Nie cichną echa wydarzeń wokół fuzji Porozumienia z AgroUnią, czego następstwem były odejścia ze stronnictwa założonego przez Jarosława Gowina, między innymi posła Michała Wypija i rzecznika prasowego partii Jana Strzeżka. Głównym powodem, pojawiającym się w uzasadnieniach odejść z Porozumienia, jest rozbieżność poglądów na kwestie gospodarcze i styl uprawiania polityki przez AgroUnię.
Były już rzecznik prasowy Porozumienia Jan Strzeżek tłumaczył swoje odejście z partii, powołując się na swoje wielkomiejskie pochodzenie i brak zrozumienia dla wsi i rolnictwa, co w kontekście sojuszu Porozumienia z AgroUnią miało mieć według niego decydujące znaczenie.

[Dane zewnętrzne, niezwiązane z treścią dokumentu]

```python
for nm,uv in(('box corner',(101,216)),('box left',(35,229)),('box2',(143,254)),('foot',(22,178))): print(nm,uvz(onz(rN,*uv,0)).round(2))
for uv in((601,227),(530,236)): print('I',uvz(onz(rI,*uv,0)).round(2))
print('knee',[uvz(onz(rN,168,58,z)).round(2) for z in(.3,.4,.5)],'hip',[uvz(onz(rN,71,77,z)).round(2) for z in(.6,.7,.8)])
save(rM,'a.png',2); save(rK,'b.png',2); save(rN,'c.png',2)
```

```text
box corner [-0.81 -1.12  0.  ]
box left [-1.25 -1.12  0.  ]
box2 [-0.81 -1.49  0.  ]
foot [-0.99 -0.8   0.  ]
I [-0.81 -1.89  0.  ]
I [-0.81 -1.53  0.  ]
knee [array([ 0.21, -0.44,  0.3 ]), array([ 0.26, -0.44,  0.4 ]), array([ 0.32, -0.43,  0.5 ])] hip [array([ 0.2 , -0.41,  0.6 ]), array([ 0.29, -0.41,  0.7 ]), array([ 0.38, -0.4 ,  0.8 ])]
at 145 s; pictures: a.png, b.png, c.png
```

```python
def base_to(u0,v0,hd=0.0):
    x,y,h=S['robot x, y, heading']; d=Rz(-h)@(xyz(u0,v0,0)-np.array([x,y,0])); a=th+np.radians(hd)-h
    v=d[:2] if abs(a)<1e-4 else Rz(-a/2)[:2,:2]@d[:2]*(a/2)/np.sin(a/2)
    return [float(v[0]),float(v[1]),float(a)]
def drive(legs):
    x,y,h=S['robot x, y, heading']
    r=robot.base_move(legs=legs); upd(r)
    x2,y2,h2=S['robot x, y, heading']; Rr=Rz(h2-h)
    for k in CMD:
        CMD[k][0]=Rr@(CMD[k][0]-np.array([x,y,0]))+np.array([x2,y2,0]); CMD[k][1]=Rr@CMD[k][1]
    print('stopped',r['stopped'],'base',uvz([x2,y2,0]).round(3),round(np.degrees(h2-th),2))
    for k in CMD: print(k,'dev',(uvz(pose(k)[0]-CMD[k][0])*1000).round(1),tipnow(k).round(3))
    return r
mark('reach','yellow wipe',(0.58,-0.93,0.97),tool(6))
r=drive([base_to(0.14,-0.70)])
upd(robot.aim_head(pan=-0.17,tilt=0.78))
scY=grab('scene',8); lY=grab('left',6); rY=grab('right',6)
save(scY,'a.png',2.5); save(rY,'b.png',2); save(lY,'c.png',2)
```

Wielkomiejski sznyt i trybun ludowy
Porozumienie zawsze było partią miejską, partią klasy średniej, partią samorządowców i przedsiębiorców. Od samego początku jak temat sojuszu z AgroUnią się pojawił mówiłem, że nie byłbym w stanie nagle wziąć na sztandary tematów rolniczych, bo nigdy się nimi nie zajmowaliśmy, stąd od początku byłem przeciwny temu rozwiązaniu
— mówił wówczas Jan Strzeżek.
Były polityk Porozumienia zarzucał Kołodziejczakowi i AgroUnii uprawianie agresywnej polityki ulicznej, polegającej między innymi na wysypywaniu zboża. Zaznaczał też, że program AgroUnii piszą ludzie o proweniencji lewicowej, ludowo-socjaldemokratycznej „zabarwieniu agrarnym) i że nie jest w stanie na tej płaszczyźnie współpracować z nowymi koalicjantami Porozumienia.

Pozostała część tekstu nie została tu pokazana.